Your second-order object, is to comply with regulatory guidance that they all wear masks. Now some customers might think this guidance idiotic. Others might think it essential to the continued progress of homo sapiens on planet Earth. It is not the JC’s goal to rush in where tiresome angels fear to tread, so he will stay out of the debate. But people are polarised on the issue so, as a shopkeeper, your best gambit is to stay out of the debate too. You don’t make the rules. Don’t defend or attack them. Play the ball.
So how do you write your sign? Consider four means of skinning the same cat:
Shockers
“Please do not enter without a face mask.”
This sets up the worst possible scenario: that all customers are barred from entry, unless they overcome their prohibition by meeting certain conditions. “YOU ARE NOT REALLY WELCOME HERE,” screeches this sign, “EVEN IF YOU DO FULFIL THESE CONDITIONS”. This assumes potential customers, far from being beloved members of your extended family, welcome to sit by your hearth at any time without judgement, are TRANSGRESSORS IN NEED OF CORRECTION. Many will accept the invitation to keep walking, even if they can meet the conditions.

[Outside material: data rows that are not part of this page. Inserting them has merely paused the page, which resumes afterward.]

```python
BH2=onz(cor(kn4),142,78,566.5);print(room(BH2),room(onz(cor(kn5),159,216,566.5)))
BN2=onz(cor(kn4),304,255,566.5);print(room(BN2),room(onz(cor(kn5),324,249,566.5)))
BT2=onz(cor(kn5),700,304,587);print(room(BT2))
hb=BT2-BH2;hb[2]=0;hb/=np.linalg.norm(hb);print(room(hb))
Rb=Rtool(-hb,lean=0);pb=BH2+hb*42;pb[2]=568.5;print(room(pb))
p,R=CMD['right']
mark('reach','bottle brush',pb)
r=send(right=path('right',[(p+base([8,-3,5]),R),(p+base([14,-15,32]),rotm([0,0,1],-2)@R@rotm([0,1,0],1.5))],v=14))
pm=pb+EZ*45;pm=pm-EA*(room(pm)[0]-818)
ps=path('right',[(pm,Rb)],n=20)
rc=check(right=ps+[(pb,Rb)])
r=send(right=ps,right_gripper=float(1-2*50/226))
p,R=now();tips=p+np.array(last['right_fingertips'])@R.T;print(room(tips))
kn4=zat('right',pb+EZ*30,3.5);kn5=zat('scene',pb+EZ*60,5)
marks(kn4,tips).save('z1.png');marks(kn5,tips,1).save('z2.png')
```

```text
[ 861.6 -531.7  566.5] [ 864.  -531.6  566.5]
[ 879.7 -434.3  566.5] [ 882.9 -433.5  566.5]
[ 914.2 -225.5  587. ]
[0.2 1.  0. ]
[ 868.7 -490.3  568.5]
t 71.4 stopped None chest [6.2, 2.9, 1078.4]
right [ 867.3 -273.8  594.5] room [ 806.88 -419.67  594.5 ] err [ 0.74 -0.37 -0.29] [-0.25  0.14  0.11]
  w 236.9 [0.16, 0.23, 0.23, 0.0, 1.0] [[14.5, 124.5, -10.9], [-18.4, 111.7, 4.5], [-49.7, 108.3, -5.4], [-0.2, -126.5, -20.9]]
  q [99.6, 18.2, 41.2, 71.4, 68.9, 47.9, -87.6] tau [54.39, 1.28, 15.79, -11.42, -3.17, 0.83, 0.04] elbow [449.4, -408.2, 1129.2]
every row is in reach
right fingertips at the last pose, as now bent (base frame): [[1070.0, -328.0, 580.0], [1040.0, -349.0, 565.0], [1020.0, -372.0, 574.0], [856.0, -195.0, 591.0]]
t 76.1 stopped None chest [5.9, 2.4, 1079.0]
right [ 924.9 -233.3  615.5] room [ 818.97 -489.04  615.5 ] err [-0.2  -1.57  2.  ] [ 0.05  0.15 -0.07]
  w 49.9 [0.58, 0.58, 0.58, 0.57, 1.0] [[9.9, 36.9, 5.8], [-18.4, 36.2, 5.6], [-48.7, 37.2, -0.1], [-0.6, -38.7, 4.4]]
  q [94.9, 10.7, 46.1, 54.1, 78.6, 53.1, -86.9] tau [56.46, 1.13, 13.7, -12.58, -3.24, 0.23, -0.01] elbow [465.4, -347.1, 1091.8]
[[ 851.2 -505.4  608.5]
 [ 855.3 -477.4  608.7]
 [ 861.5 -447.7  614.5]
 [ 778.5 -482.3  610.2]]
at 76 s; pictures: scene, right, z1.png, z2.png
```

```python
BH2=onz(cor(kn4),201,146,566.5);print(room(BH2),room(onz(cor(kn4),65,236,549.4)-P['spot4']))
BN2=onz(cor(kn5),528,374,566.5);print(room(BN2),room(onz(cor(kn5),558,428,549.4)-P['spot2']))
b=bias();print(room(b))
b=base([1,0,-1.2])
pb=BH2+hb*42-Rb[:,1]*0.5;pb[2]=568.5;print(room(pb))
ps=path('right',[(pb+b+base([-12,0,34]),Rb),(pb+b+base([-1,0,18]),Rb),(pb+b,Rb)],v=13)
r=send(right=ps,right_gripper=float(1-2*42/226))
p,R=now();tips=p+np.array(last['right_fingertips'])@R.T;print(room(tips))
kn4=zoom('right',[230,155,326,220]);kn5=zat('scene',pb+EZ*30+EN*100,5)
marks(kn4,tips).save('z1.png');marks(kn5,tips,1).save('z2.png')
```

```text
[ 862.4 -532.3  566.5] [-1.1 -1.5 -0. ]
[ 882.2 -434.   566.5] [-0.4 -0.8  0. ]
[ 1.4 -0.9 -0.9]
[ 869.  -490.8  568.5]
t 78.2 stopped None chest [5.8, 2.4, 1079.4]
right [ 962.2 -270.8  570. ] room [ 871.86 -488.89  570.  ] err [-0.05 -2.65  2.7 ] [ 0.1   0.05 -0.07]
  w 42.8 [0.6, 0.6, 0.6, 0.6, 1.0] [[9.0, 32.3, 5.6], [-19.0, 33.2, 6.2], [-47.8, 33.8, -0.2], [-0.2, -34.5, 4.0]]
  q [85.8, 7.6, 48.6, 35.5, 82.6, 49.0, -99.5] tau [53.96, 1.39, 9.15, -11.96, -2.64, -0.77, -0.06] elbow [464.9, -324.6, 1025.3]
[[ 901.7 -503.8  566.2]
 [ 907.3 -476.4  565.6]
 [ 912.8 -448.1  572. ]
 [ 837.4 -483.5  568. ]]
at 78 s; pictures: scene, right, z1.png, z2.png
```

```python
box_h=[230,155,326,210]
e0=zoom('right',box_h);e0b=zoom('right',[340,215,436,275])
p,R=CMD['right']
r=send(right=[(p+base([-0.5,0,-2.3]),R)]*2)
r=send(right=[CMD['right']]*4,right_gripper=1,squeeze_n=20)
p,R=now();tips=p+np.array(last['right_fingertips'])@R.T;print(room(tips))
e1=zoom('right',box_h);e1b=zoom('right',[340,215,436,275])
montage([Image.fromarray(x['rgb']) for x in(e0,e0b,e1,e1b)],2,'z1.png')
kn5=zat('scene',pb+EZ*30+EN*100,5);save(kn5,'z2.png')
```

Even if they are already meeting the conditions. Those who do enter will feel chided and will be less favorably disposed as a result.
“Please put on a face mask before entering.”
This is bossy, and by commanding immediate corrective action, assumes every one of your customers and prospects — remember, a prospective customer is just a friend you haven’t met yet, right? — is violating yours and the nation’s basic ethical standards. It conveys the idea that a customer’s arrival is some kind of necessary evil, only tolerated reluctantly and under certain conditions.
Better
“Please keep your mask on when in the store.”
This is better, assuming as it does that the prospect is already in compliance. It is not therefore chiding in nature. Nor does it impose any conditions on entry, assuming instead that the customer will enter. Cleverly, also, in presuming that prospect is already wearing a mask, it prompts those who might have “inadvertently forgotten to” to put one on without directly instructing it so, allowing a non-masked customer to make her own decision to put on a mask. But there is still a specific instruction to take a single action to the exclusion of all others. This is a direct order so, again, the customer is being commanded. Nobody puts Baby in the corner.
“Please don’t take off your mask while you’re in the store.”
This has all the advantages of of the the example above: it presumes compliance, imposes no entry condition and lets the customer make her own decision — but it has one further advantage: it phrases the command in the negative, thereby not compelling the customer to take a single mandatory action, but rather ruling out just one course of action, but allowing the multitude of all other non-mutually exclusive possibilities. This way the customer feels maximally empowered, maximally welcomed into the shop and minimally commanded, whilst getting exactly the same message. You might further refine the message: “Feel free to enjoy yourself in the store: We ask only one thing: please don’t take off your mask.”
The social distancing seat example
A classic spotted at Heathrow during the later phases of the Coronavirus lockdown.“COME NO CLOSER, REVOLTING PERSON,” it says. “KEEP AWAY FROM ME, YOU FILTHY, DISEASE-RIDDEN FREAK”. Now it may well be that you are a filthy, disease-ridden freak. Statistically, someone in the terminal building will be, even at this late stage in the hysteria. I mean pandemic.
But is that any way to talk to paying customers who, fresh from being frisked and told to remove belts, jackets and sneakers, have just slogged through seven miles of meandering pungent duty-free scrublands? How about — oooh, I don’t know, “Feel free to take a load off, either side!”
See also
References
- ↑ All this notwithstanding the JC’s aversion to signs, which are by their nature cowardly, passive-aggressive and hectoring means of influencing behaviour, but still.